Snowed In? Great time to Jailbreak your iPhone.

imageWith the upcoming Snowpocalypse on it’s way, I thought I would shoot out a quick blurb reminding those locked in the Apple iOS walled garden, that you can now break out again. 

Check out evasi0n.com to find the Jailbreak program and walk your way through the whole process.  It’s remarkably easy.   Enjoy!
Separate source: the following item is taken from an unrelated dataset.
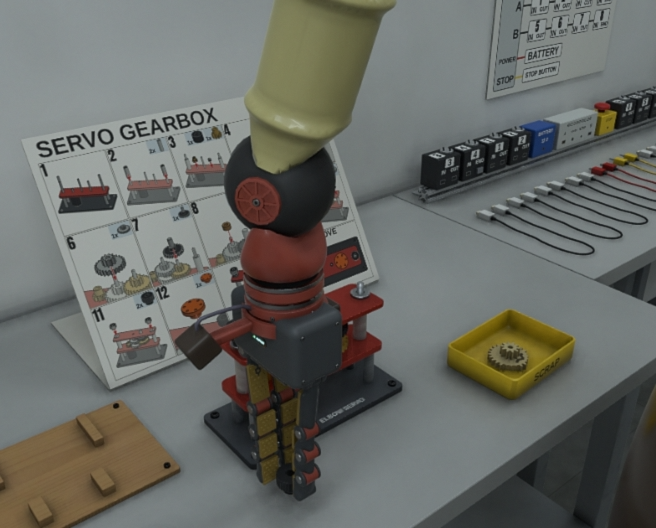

So why do I still Jailbreak?   Like I’ve written before (Why I still Jailbreak my iPhone), there are still some tweaks that I find SO useful to the productivity of my iPhone that Apple hasn’t absorbed yet.  After leveraging a stock iPhone 5 for the past few months, I still miss those tweaks.  Here are some of my favorites.

Folder Enhancer
Folder Enhancer is a great tweak to the iOS that allows Folders within Folders.  I used to love this hack a lot more.  After a couple months without it, I am doing fine without it.  Having a limit on the number of items in a folder actually makes me prune my apps a bit more on the phone.  I’ve changed my behavior to adapt to the Apple limitations around folders.  (For better or worse).

SBSettings is a tweak that really makes my iPhone complete.  Combined with another tweak called Activator, I have it set up to allow me to double tap the status bar on top anywhere on the iPhone and get instant access to a screen of toggles controlling various features of the iPhone.  I use it all the time to toggle WiFi on and off as I travel around.  Sure, I could go to Settings, WiFi and do it there but this is super fast and useful.   If you are on a capped data plan, this one is a sure fire hit to enable/disable data and associated charges.

SBSettings Theming – Date in Status Bar
I cannot tell you how much I missed this the last few months with the stock Apple iOS.  I really hope that Apple eventually absorbs this into the main OS.  Seems like such an easy implementation and is just super useful.


As always, if you have any must have tweaks, drop them in the comments for everyone!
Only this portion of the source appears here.